Ghana’s Economic Growth Fails To Create Jobs - TUC

Mr Kofi Asamoah, Secretary General of the Trades Union Congress (TUC), has acknowledged Ghana’s economic growth rate for the past years in the context of a global economic and financial crisis.

He however noted that such unprecedented economic growth rate achievements of the country failed to create decent jobs for Ghanaians hence the high rate of unemployment among the people, especially the youth.

“The reality however is that the unprecedented growth rate like the periods of the structural adjustment policies in the 1980s had failed to create decent employment for Ghanaians” he emphasized. Mr Asamoah called on government to put in place a package of support measures for the private sector, which is considered as the engine of growth, to provide decent jobs for the teeming youth. He made the call at the Eastern Regional Council of Labour meeting in Koforidua on Tuesday.

Mr Asamoah said the state would not be able to provide the needed employment for the teeming jobless Ghanaians if the present situation of importing everything into the country continues. He urged government to empower indigenous Ghanaians in the productive and manufacturing sectors to take the commanding heights of the economy, which would serve as the only way of providing jobs to the thousands of young men and women coming out of universities and other tertiary institutions.
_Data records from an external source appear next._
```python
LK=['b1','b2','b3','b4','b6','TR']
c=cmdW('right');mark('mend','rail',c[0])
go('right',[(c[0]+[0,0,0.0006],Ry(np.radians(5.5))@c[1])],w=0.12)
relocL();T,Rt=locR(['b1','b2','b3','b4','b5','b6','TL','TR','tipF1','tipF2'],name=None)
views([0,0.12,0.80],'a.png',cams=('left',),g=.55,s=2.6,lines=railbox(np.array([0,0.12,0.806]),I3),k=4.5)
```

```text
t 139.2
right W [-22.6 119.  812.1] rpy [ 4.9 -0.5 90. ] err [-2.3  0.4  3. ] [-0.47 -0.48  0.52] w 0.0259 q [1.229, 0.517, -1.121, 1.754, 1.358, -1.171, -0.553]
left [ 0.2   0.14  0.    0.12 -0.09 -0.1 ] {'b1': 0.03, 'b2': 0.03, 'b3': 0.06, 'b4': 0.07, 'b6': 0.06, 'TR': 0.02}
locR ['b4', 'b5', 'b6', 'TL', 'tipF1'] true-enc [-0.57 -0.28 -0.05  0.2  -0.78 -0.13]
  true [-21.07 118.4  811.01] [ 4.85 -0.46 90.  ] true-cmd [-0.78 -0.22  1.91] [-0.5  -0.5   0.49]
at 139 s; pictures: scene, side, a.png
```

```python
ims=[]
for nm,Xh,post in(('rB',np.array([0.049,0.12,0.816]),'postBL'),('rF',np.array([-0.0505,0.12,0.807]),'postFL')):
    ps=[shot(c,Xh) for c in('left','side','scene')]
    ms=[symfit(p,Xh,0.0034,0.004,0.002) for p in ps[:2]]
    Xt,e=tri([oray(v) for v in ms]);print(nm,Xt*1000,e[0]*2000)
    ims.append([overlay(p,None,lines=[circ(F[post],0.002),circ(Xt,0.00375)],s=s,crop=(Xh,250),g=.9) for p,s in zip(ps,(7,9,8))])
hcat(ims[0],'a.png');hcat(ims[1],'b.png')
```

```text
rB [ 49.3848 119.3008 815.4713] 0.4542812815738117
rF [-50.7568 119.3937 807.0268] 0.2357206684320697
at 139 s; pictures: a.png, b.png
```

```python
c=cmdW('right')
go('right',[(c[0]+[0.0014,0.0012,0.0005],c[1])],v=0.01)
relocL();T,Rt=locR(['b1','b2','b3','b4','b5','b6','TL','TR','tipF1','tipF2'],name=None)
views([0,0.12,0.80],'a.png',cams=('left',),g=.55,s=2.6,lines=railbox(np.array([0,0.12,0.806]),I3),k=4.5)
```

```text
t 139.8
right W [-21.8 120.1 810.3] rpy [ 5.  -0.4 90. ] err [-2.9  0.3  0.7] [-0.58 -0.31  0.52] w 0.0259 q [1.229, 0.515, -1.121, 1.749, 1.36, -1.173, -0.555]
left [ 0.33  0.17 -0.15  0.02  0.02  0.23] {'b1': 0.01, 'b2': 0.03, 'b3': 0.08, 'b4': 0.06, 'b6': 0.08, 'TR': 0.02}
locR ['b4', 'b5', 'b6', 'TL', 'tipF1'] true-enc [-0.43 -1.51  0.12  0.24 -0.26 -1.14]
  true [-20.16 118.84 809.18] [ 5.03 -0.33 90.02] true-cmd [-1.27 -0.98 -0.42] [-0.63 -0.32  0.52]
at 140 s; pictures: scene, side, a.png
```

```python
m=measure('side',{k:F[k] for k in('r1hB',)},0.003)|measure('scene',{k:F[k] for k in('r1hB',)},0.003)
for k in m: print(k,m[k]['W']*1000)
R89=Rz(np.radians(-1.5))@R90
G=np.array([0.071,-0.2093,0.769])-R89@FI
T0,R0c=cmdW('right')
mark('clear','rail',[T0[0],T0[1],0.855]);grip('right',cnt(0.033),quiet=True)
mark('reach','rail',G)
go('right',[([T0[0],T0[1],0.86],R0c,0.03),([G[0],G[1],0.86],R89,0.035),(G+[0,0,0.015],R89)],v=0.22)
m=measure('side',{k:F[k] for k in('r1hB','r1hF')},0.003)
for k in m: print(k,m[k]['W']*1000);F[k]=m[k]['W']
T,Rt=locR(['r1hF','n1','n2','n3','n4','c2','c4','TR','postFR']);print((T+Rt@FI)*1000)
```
Mr Asamoah also urged government to review the nation’s trade policy and the unbridled trade liberalization regime that places domestic firms in unfair competition against “mature” and highly subsidized firms in the developed countries.

He identified one major problem confronting manufacturing sector in the country as high interest rate of banks and urged government as a matter of urgency to undertake strategic intervention in the money market to bring down cost of borrowing.

Mr Asamoah said the situation as it stands now was not ideal since the banks were holding the rest of the business community to ransom by charging exorbitant interest rates even as inflation tends to fall and the Bank of Ghana primes rate was systematically reduced. Mr Asamoah expressed concern about violation of workers’ rights by private employers as many companies refused to allow union formation.

He said decent employment entailed the right of workers to freely associate and organize for purposes of collective bargaining and that both men and women at work could freely participate in decision making that affect their lives as the law states.

Mr Asamoah urged Ghanaians to ensure that the peace they are enjoying is maintained beyond the election. The Eastern Regional secretary of the TUC, Ms Francisca Borkor Bortey, commended the various unions for organizing well during the year and urged them to propagate the message of peace.